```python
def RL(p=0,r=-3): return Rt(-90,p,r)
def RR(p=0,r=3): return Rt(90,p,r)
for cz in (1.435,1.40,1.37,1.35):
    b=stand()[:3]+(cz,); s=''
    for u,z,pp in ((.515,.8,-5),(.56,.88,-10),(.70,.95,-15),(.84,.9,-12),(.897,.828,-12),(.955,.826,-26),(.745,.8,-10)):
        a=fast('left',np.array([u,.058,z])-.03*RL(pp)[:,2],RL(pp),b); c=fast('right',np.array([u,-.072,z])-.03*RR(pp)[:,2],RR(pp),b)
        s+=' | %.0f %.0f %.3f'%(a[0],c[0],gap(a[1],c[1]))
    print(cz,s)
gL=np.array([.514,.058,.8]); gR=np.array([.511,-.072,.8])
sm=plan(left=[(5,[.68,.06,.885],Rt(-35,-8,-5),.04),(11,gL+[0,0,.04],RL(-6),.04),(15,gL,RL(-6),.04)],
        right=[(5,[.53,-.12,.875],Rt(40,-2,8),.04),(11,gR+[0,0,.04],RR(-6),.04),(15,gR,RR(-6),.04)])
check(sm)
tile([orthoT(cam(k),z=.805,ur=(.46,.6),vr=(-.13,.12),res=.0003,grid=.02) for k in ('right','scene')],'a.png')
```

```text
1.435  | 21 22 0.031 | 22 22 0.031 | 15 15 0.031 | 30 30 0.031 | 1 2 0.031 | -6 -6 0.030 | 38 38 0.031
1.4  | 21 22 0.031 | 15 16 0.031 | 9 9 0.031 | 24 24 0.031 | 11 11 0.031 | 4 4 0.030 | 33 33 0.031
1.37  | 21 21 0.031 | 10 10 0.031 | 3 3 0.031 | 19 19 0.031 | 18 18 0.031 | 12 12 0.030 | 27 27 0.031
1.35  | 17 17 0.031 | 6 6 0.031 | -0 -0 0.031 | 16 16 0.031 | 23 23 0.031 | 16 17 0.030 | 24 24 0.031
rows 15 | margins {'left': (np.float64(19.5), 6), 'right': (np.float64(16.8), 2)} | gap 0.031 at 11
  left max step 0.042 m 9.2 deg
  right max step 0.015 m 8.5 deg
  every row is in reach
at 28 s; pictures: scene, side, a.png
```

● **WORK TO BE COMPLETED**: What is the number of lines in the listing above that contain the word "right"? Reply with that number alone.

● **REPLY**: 5